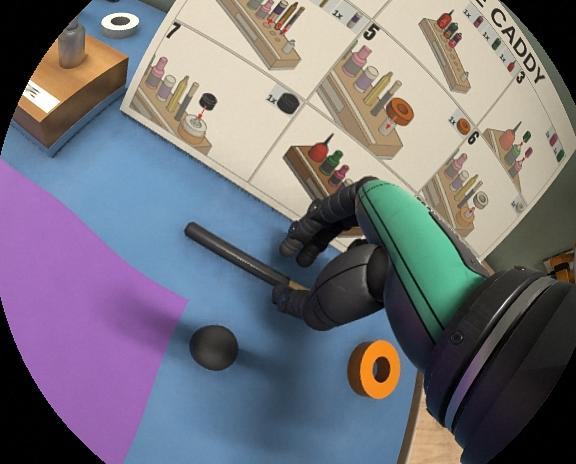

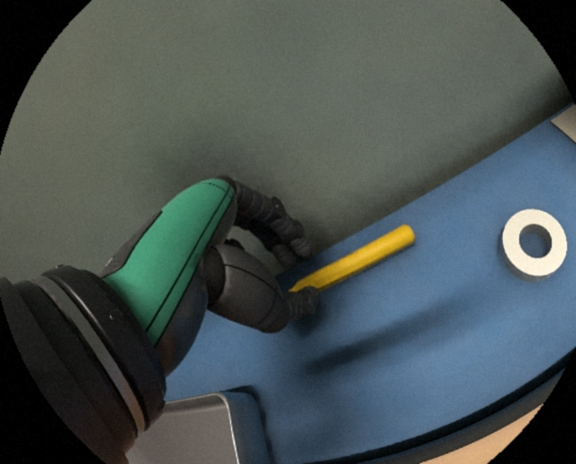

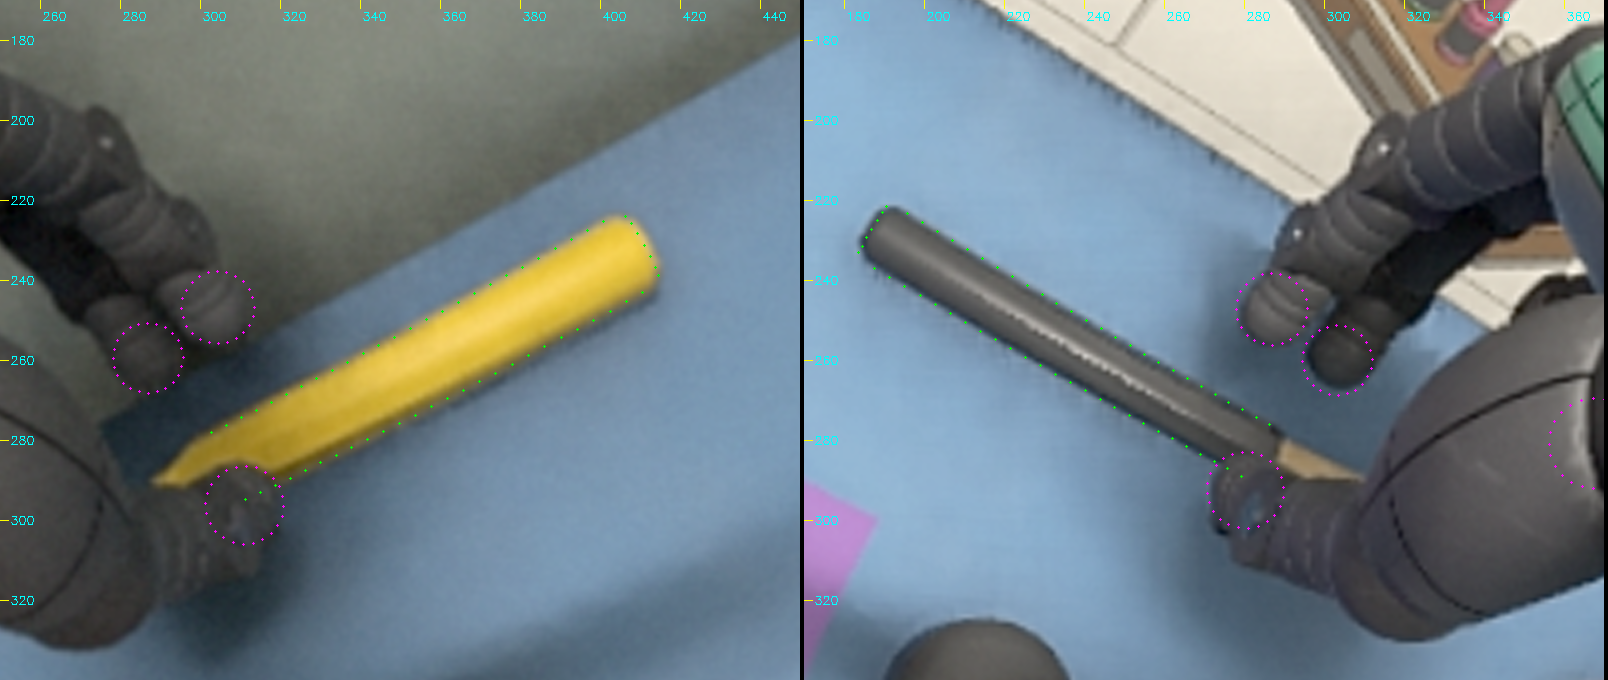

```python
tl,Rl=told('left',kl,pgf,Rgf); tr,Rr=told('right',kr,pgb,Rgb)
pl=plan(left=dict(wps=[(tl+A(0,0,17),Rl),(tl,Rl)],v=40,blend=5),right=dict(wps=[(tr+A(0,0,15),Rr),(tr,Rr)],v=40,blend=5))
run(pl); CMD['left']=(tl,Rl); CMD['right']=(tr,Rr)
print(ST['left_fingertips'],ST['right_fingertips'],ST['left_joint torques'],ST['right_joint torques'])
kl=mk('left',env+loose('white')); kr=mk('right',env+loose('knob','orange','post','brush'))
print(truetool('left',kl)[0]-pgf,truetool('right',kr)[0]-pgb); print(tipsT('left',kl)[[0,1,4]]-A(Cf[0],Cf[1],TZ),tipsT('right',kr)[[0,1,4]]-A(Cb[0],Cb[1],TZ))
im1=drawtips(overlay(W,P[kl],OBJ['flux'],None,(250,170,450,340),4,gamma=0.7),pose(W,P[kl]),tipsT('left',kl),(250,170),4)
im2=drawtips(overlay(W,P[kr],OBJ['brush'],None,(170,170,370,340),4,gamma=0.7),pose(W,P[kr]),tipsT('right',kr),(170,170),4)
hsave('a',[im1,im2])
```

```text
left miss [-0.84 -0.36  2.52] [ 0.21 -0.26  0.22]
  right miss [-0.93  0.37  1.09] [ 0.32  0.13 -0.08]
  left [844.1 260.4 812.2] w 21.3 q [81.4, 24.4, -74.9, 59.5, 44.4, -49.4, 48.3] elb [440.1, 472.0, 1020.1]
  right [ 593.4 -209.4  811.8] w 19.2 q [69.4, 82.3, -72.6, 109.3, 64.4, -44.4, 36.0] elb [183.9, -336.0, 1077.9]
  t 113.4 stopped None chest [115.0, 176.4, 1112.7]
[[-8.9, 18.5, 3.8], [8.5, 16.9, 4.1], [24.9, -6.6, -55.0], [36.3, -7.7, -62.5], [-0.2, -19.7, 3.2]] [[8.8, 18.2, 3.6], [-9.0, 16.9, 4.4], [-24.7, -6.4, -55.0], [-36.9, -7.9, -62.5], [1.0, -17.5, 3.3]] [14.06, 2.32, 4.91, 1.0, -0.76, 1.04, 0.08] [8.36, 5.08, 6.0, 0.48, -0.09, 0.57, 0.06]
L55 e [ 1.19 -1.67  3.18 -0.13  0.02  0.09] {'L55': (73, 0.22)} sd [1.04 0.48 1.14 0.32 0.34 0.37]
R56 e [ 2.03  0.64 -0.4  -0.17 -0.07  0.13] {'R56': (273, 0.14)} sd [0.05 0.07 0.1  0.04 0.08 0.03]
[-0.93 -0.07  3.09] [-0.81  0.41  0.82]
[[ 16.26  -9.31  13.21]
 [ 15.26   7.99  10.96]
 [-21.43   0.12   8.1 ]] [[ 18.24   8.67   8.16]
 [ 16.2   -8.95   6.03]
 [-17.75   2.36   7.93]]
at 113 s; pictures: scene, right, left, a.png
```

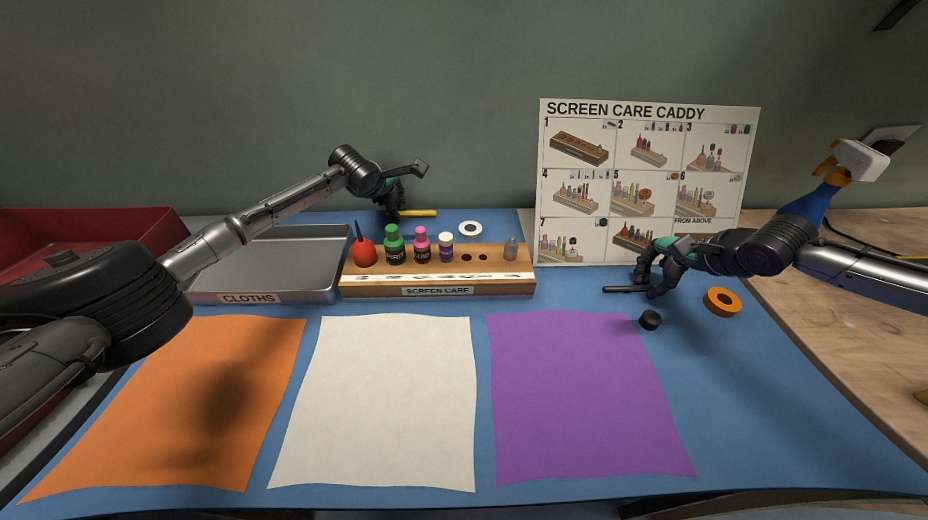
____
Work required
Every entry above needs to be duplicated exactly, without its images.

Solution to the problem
```python
tl,Rl=told('left',kl,pgf,Rgf); tr,Rr=told('right',kr,pgb,Rgb)
pl=plan(left=dict(wps=[(tl+A(0,0,17),Rl),(tl,Rl)],v=40,blend=5),right=dict(wps=[(tr+A(0,0,15),Rr),(tr,Rr)],v=40,blend=5))
run(pl); CMD['left']=(tl,Rl); CMD['right']=(tr,Rr)
print(ST['left_fingertips'],ST['right_fingertips'],ST['left_joint torques'],ST['right_joint torques'])
kl=mk('left',env+loose('white')); kr=mk('right',env+loose('knob','orange','post','brush'))
print(truetool('left',kl)[0]-pgf,truetool('right',kr)[0]-pgb); print(tipsT('left',kl)[[0,1,4]]-A(Cf[0],Cf[1],TZ),tipsT('right',kr)[[0,1,4]]-A(Cb[0],Cb[1],TZ))
im1=drawtips(overlay(W,P[kl],OBJ['flux'],None,(250,170,450,340),4,gamma=0.7),pose(W,P[kl]),tipsT('left',kl),(250,170),4)
im2=drawtips(overlay(W,P[kr],OBJ['brush'],None,(170,170,370,340),4,gamma=0.7),pose(W,P[kr]),tipsT('right',kr),(170,170),4)
hsave('a',[im1,im2])
```

```text
left miss [-0.84 -0.36  2.52] [ 0.21 -0.26  0.22]
  right miss [-0.93  0.37  1.09] [ 0.32  0.13 -0.08]
  left [844.1 260.4 812.2] w 21.3 q [81.4, 24.4, -74.9, 59.5, 44.4, -49.4, 48.3] elb [440.1, 472.0, 1020.1]
  right [ 593.4 -209.4  811.8] w 19.2 q [69.4, 82.3, -72.6, 109.3, 64.4, -44.4, 36.0] elb [183.9, -336.0, 1077.9]
  t 113.4 stopped None chest [115.0, 176.4, 1112.7]
[[-8.9, 18.5, 3.8], [8.5, 16.9, 4.1], [24.9, -6.6, -55.0], [36.3, -7.7, -62.5], [-0.2, -19.7, 3.2]] [[8.8, 18.2, 3.6], [-9.0, 16.9, 4.4], [-24.7, -6.4, -55.0], [-36.9, -7.9, -62.5], [1.0, -17.5, 3.3]] [14.06, 2.32, 4.91, 1.0, -0.76, 1.04, 0.08] [8.36, 5.08, 6.0, 0.48, -0.09, 0.57, 0.06]
L55 e [ 1.19 -1.67  3.18 -0.13  0.02  0.09] {'L55': (73, 0.22)} sd [1.04 0.48 1.14 0.32 0.34 0.37]
R56 e [ 2.03  0.64 -0.4  -0.17 -0.07  0.13] {'R56': (273, 0.14)} sd [0.05 0.07 0.1  0.04 0.08 0.03]
[-0.93 -0.07  3.09] [-0.81  0.41  0.82]
[[ 16.26  -9.31  13.21]
 [ 15.26   7.99  10.96]
 [-21.43   0.12   8.1 ]] [[ 18.24   8.67   8.16]
 [ 16.2   -8.95   6.03]
 [-17.75   2.36   7.93]]
at 113 s; pictures: scene, right, left, a.png
```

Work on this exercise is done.